Bioequivalence and Bioavailability Forum

Hi BRB,

❝ […] It makes finding information about ANVISA requirements seem like a walk in the park :)

I have given up to find sumfink useful at ANVISA’s site. Some of my Portuguese friends told me that the site is terrible.

❝ Do you, or does anyone know where I could find more details about reference scaling for the CFDA?

THX to Shuanghe: Appendix 9011. Appetizers (original and translate):

9011 药物制剂人体生物利用度和生物等效性试验指导原则中国药典2015
1.9 生物等效性评价
[…] 髙度变异性药品的接受范围可能在某些情况下放宽。
1.11 高变异性药物或药品
高变异性药品是指药动学参数个体内变异大于30%的药品。如果申请者怀疑一个药品的吸收速度或程度可能是髙变异的，则可以进行一项重复交叉设计的试验。
对于那些高变异性药品，如果认为差异较大对于临床的影响不大，基于临床的充分理由，则可以放宽接受范围。在这种情况下， 的接受范围可以最宽为69.84%〜143.19%.为了放宽接受范围，生物等效性试验必须是一项重复设计，来证明对于试验的参比化合物受试者内变异>30%。
申请者应说明理由，计算的受试者内变异是可靠估计，而不是逸出值的结果。要求放宽区间必须在试验计划中 预先规定。
根据受试者内变异放宽接受限的可能性不适用于AUC，它的接受限保持在80.00%〜125.00%，不管变异如何。
在重复试验设计中，采用三周期或四周期交叉方案都是可以接受的。

9011 Pharmaceutical preparations Human BA and BE test guidelines – Chinese Pharmacopoeia 2015
1.9 Bioequivalence evaluation
[…] the range of acceptance of highly variable drugs may be relaxed in some cases.
1.11 Highly variable drugs or drug products
High variability drugs refers to pharmacokinetic parameters with an within-subject variability of more than 30%. If the applicant suspects that the rate of absorption or extent of a drug may be highly variable, a repeat crossover design may be performed.
For those high variability drugs, if the difference is considered to have little effect on the clinical [outcome], based on clinical justification, you can relax the acceptance range. In this case, the acceptance range can be as broad as 69.84% ~ 143.19%. To relax the acceptance range, the bioequivalence test must be a replicate design to demonstrate that the [variability of the] reference drug in the study [is] >30%.
Applicants should state the reason that the calculated variance within the subject is a reliable estimate, rather than the result of an outlier. The request for relaxation must be specified in the study protocol.
According to the possibility of variability in the subject, the acceptance limit is not applicable to AUC, and its acceptance is maintained at 80.00% ~ 125.00%, regardless of variation.
In a repeat trial design, it is acceptable to use a three- or four-period crossover design.

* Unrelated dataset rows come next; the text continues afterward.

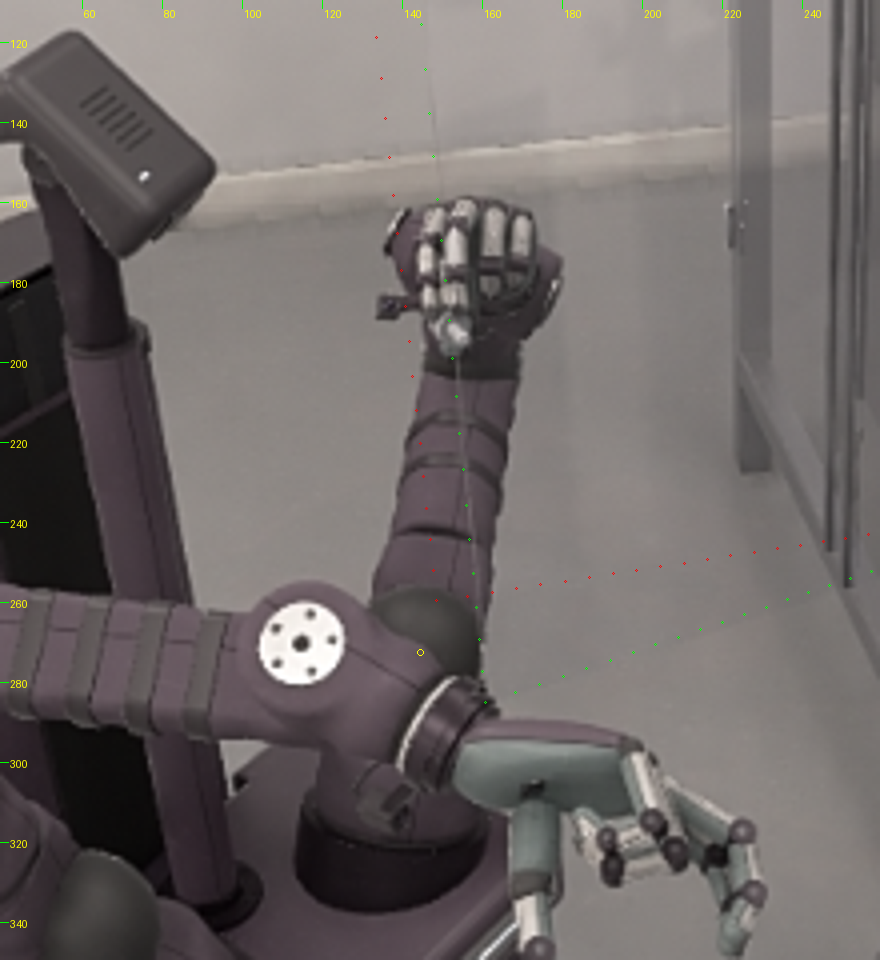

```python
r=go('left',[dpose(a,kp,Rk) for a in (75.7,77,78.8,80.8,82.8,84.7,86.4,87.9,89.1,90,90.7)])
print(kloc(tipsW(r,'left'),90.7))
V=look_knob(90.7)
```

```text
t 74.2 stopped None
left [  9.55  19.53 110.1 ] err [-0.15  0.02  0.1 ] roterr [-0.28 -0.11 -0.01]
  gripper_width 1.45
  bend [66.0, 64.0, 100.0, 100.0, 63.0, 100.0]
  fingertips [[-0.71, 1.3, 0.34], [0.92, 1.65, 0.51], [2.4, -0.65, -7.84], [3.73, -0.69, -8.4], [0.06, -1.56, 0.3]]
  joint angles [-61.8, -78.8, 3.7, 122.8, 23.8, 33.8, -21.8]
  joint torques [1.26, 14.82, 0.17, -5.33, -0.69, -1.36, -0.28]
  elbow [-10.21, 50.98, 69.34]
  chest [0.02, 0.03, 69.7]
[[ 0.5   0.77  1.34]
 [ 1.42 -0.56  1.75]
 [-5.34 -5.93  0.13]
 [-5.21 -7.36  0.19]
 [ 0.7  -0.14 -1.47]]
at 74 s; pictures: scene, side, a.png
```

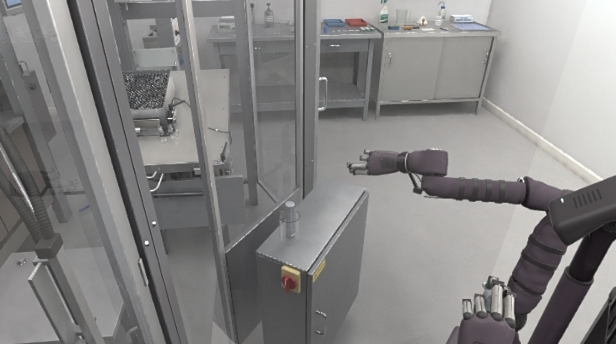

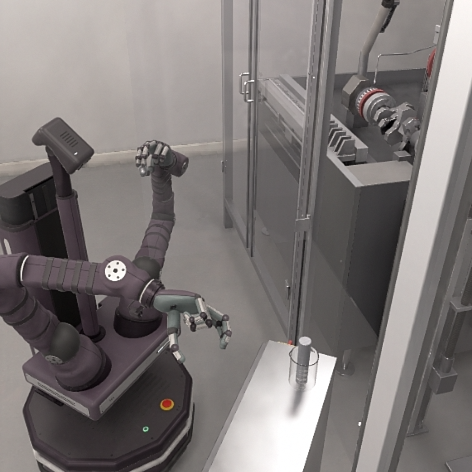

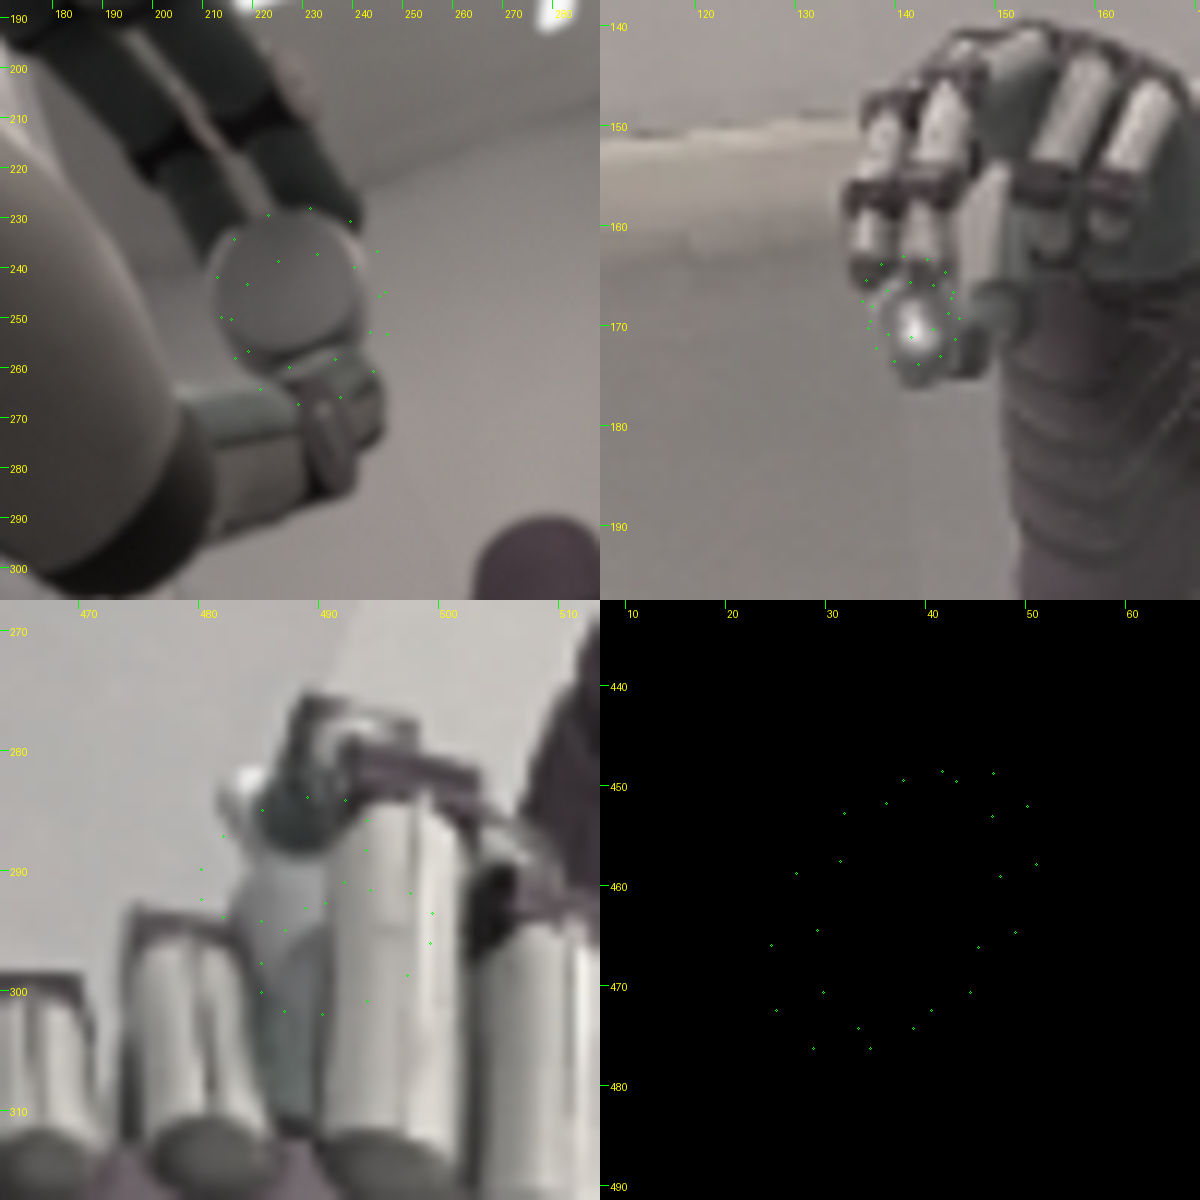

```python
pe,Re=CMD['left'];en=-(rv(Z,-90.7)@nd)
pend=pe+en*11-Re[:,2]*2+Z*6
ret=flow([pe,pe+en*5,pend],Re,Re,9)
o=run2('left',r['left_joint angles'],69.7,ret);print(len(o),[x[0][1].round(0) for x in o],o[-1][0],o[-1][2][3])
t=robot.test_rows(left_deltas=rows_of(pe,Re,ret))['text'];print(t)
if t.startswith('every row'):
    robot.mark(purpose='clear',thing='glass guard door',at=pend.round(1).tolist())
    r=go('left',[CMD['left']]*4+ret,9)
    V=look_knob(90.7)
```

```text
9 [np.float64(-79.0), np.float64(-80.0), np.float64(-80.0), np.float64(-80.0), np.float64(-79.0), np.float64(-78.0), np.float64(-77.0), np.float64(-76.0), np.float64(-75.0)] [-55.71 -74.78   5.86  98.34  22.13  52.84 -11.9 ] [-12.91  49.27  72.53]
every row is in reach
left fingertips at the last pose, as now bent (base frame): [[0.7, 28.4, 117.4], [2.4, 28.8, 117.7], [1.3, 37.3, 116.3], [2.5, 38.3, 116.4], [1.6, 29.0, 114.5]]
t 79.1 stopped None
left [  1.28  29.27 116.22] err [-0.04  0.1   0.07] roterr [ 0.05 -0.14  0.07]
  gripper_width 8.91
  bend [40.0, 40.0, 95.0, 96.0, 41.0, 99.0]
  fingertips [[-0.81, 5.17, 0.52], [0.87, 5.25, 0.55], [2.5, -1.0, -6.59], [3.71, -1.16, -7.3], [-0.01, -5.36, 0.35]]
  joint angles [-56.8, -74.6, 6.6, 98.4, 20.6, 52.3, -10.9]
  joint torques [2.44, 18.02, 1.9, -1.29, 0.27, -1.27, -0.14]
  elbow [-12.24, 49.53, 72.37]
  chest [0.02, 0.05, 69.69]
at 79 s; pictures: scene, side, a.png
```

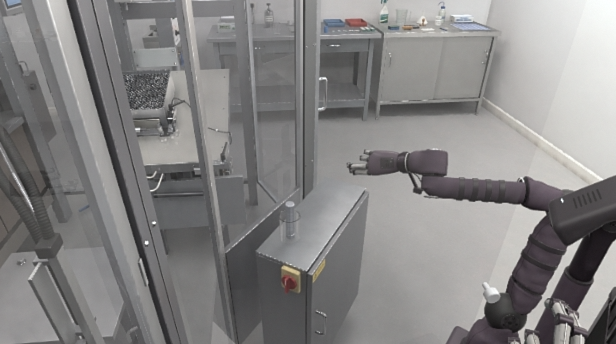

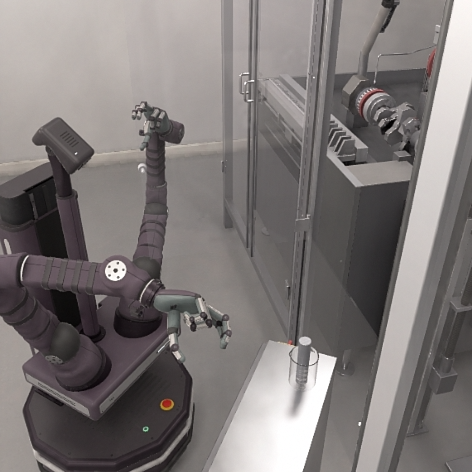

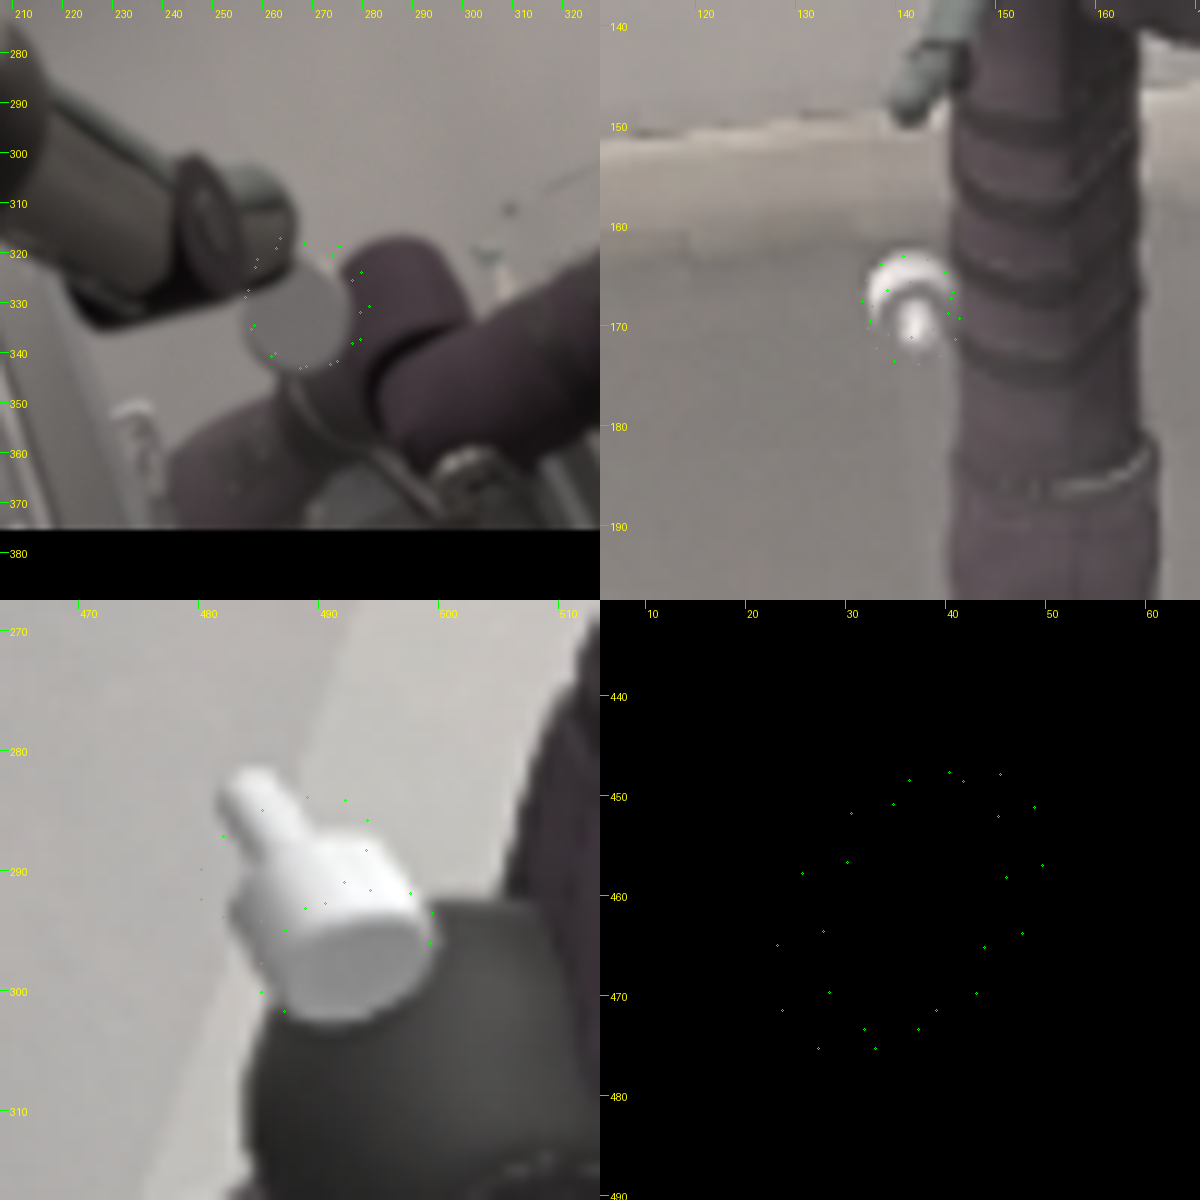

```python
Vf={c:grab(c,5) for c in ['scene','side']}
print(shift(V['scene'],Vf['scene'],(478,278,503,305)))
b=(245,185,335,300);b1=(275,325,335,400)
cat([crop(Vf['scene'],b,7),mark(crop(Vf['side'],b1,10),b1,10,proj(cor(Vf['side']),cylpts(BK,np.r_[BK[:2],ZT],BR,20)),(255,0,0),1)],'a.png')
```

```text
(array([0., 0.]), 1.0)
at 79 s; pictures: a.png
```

In short, that’s the EMA’s approach:

• Intention to expand the BE-limits has to be stated in the protocol.
  
• Justification that widening the acceptance range is clinically not relevant.
  
• C_max only.
  
• Leveling off at 69.84–143.19% (upper cap).
  
• Outlier check.
  
• The GMR-restriction of 80.00–125.00% (mandatory in all other jurisdictions) is not mentioned. Forgotten?